STALINGRADSKAYA BITVA (1949), STALINGRAD (1989)
3.2. Stalingradskaya bitva, 1949
A monumentalização da batalha teve que esperar o período da reconstrução do pós-guerra. O regime possuía preocupações mais imediatas. A indústria do cinema havia sido dispersa pelas repúblicas da Ásia Central, após seu desmonte na zona de guerra. O estúdio Sverdlovskaya Kinostudiya foi criado em 1943; o Kazakhfilm (produtor de cinejornais desde 1934) passou a produzir filmes a partir de setembro de 1941; o Kirgizfilm é de 1942; em 1941, o Tajikfilm fundiu-se com o Soyuzdetfilm; o Tashkentskaya kinostudiya foi fundado em 1941, e seu primeiro diretor foi o evacuado Mikhail Romm. O maior estúdio do país, Mosfilm, também sofrera com os bombardeios que atingiram Moscou no fim de 1941159. Nele foi produzido o primeiro dos grandes filmes de ficção e semidocumentários sobre o evento:
Stalingradskaya bitva, de Vladimir Petrov. O diretor fora brevemente um emigrado da Revolução, retornando da Inglaterra, onde também fora diretor, em 1920. Ao receber a encomenda, já era um diretor reconhecido no país, com grandes sucessos na carreira, como Petr Pervyi [Pedro I, 1938], Bez viny vinovatye [Culpados sem culpa, 1945], e Kutuzov, de 1943. Receberia seu quarto Prêmio Stalin com este filme. Politicamente, Petrov foi uma escolha adequada para a direção desde filme que consagrava Stalin como um nacionalista russo160.
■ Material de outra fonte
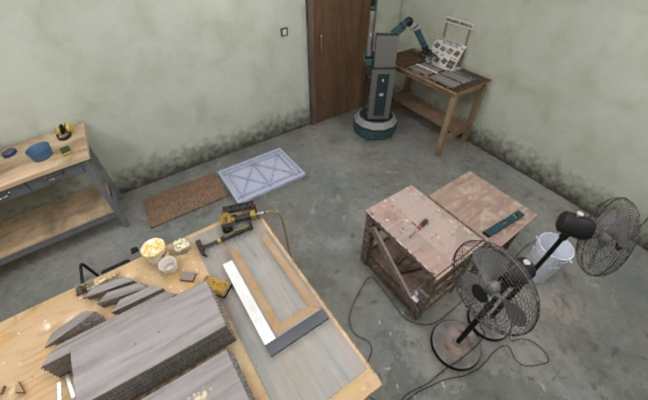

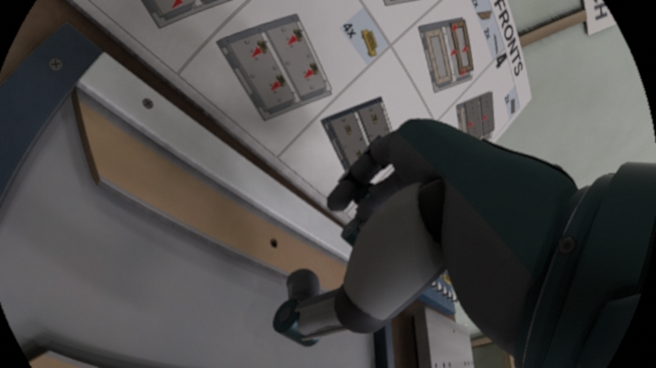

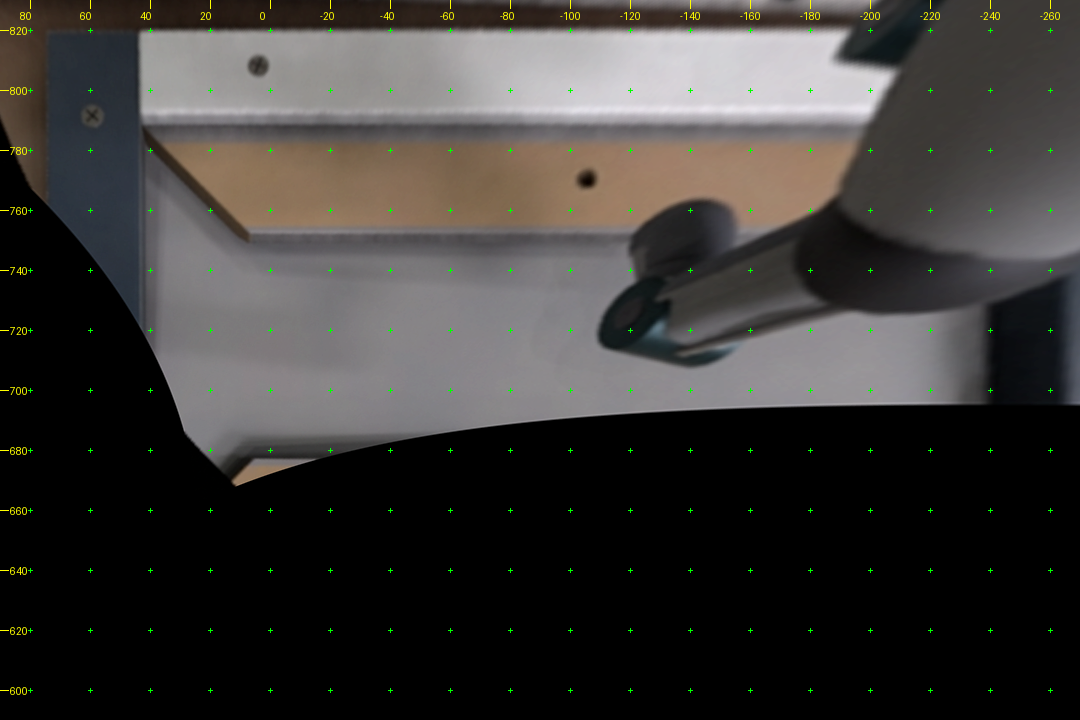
Comissionado para as comemorações dos quatro anos do fim da Segunda Guerra, estreou nos cinemas soviéticos no Dia da Vitória de 9 de maio de 1949. Economicamente o país já voltara ao seu nível do pré-guerra. Socialmente, a inquietação popular crescia, com as cotas de trabalho, a falta de moradias tremendamente agravada pela destruição provocada pela guerra e o êxodo rural, a repressão mais firme – apesar de numericamente muitíssimo inferior a da Grande Purga de 1937-38. Stalin lidou com as pressões acenando com concessões, como a diminuição do preço dos alimentos161, e com uma política cultural de apoio a si mesmo, como o líder capaz de guiar o país – comprovadamente pela vitória na guerra. Bazin, em sua análise do mito stalinista, também cita o filme.
159 Nesse bombardeio, a única cópia do Prado de Bejin, de Eisenstein, foi destruída (LAVALLEY; SCHERR, 2001, p.193).
160 “A posição política do diretor parece ter sido um nacionalismo esclarecido, promissor e autoritário. No entanto, o que atraiu os espectadores - se não críticos e acadêmicos - foram as histórias emocionantes que Petrov contou de forma tão impressionante, centradas em conjuntos requintados de atores” (ROLLBERG, 2009, p.531).
161 Sua elevação, anos mais tarde, como parte da política de Khrushchev para diminuir subsídios e aumentar o prêmio pago ao produtor, tornou-se fonte para protestos pró-Stalin disseminados pelo país (VOLKOGONOV, 2008, p.193; MEDVEDEV; MEDVEDEV, 2006; LEWIN, 2007, p.230; 236).
Comparemos agora esses exemplos [da relativa autonomia dos generais em Velikiy perelom] com a imagem de Stalin proposta por três filmes soviéticos recentes:
Treitii udar, Stalingradskaia bitva e Pitsi. Não levaremos em conta o valor da mise-en-scène, bastante desigual, e que favorece os dois primeiros. Nos dois primeiros filmes de guerra há uma evidente unidade de construção: a oposição entre o campo de batalha e o Kremlin, a desordem apocalíptica da batalha militar e o diligente silêncio do escritório de Stalin. Em Stalingradskaia bitva, essa serenidade pensativa e quase solitária é, aliás, curiosamente oposta à atmosfera histérica do estado-maior de Hitler (BAZIN, 2014, p.65).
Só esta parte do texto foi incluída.